Contexte et enjeux pour les Suisses vivant à l’étranger

En Suisse, les parcours successoraux restent complexes et les défis s’accentuent lorsque le patrimoine concerne des Suisses résidant à l’étranger. Sur trente ans, les héritages ont progressé à un rythme deux fois plus rapide que les salaires, et l’Université de Lausanne estime que les patrimoines pourraient atteindre 100 milliards de francs cette année.

Selon le cinéaste suisse Simon Baumann, sa génération hérite davantage que les précédentes. Cette réalité s’applique aussi aux Suisses expatriés et à leurs proches, car la répartition d’un patrimoine à l’étranger peut engendrer des obstacles juridiques et fiscaux, en plus des questions familiales et financières souvent sensibles. Anticiper et organiser sa succession contribue à éviter de nombreuses complications pour les proches.

Un lecteur de Swissinfo, ayant vécu une procédure successorale éprouvante, décrit les obstacles rencontrés: délais des banques après la publication du testament, demandes répétées de remboursement de l’impôt à la source malgré une convention fiscale entre la Suisse et le pays de résidence, et difficultés à ouvrir et gérer un compte bancaire en Suisse lorsque l’on réside hors d’Europe.

Le droit successoral international et sa portée

Depuis le 1er janvier 2025, la Suisse applique de nouvelles règles sur le droit successoral international, en réponse à l’accroissement des échanges transfrontaliers entre personnes et patrimoines.

En principe, c’est le droit successoral du dernier domicile habituel de la personne décédée qui s’applique.
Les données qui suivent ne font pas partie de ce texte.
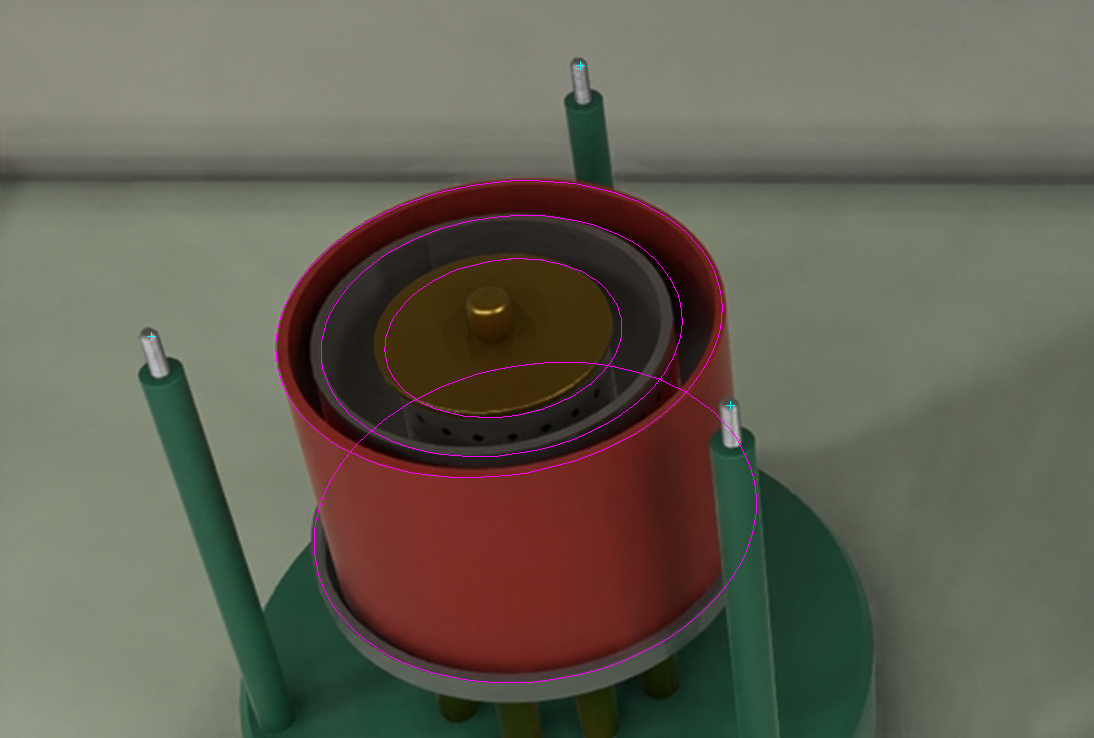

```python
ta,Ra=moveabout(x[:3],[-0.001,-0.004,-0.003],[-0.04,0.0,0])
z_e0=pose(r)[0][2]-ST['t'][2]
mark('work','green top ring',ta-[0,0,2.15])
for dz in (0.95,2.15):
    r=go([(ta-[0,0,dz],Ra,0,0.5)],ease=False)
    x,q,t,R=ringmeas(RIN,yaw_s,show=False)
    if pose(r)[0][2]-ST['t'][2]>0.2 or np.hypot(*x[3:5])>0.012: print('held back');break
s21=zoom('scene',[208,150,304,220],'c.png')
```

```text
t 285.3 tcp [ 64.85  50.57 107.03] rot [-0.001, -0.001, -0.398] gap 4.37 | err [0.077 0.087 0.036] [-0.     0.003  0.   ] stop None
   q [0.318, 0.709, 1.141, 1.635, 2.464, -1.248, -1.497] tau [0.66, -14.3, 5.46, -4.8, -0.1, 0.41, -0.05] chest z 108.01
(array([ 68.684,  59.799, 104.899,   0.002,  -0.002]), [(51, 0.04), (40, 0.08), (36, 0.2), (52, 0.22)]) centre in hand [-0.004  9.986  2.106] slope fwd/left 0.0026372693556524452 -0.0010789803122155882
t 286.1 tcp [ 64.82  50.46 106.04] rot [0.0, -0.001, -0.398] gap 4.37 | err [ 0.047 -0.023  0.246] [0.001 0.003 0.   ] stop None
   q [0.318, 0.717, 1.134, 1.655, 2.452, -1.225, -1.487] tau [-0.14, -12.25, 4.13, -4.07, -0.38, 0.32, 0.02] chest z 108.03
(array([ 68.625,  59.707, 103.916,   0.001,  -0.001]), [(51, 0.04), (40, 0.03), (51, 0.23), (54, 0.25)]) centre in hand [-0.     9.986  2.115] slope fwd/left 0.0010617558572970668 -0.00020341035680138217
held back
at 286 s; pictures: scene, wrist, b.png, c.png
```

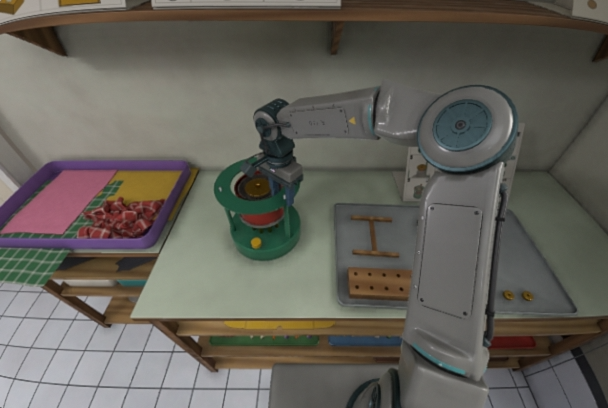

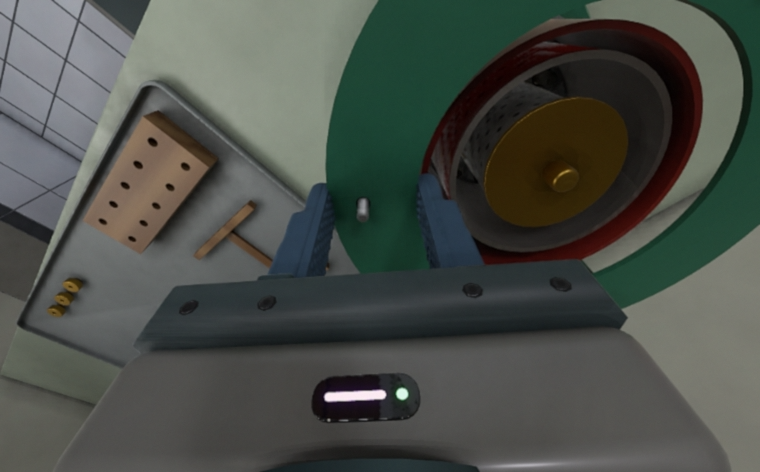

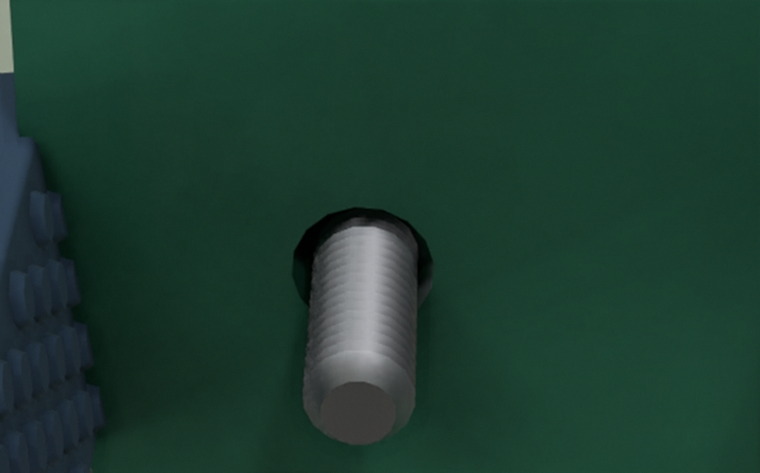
Pour les Suisses vivant à l’étranger, cela correspond généralement au droit de l’État de résidence. Grâce à la nouvelle législation, certains Suisses expatriés et personnes à double nationalité peuvent toutefois opter pour le droit successoral suisse dans leur testament.

Ce choix peut présenter des avantages en matière de planification et clarifier les droits des héritiers, mais tous les pays ne reconnaissent pas cette option. Il est donc recommandé de se renseigner auprès des autorités compétentes du pays de résidence avant de finaliser le testament.

Il faut aussi savoir que le droit successoral suisse n’autorise pas la suppression de la réserve héréditaire: les parts réservataires pour les enfants et le conjoint survivant restent protégées lorsque l’application du droit suisse est choisie.

Par ailleurs, le droit applicable peut varier selon les biens. Par exemple, les biens immobiliers situés en France tombent sous le droit français. Dans certaines régions d’Italie, le système d’inscription foncière peut aussi introduire des particularités.

Dans le cadre du documentaire Wir Erben, la famille Baumann est réunie à la ferme familiale dans le sud-ouest de la France pour évoquer les questions liées à la succession.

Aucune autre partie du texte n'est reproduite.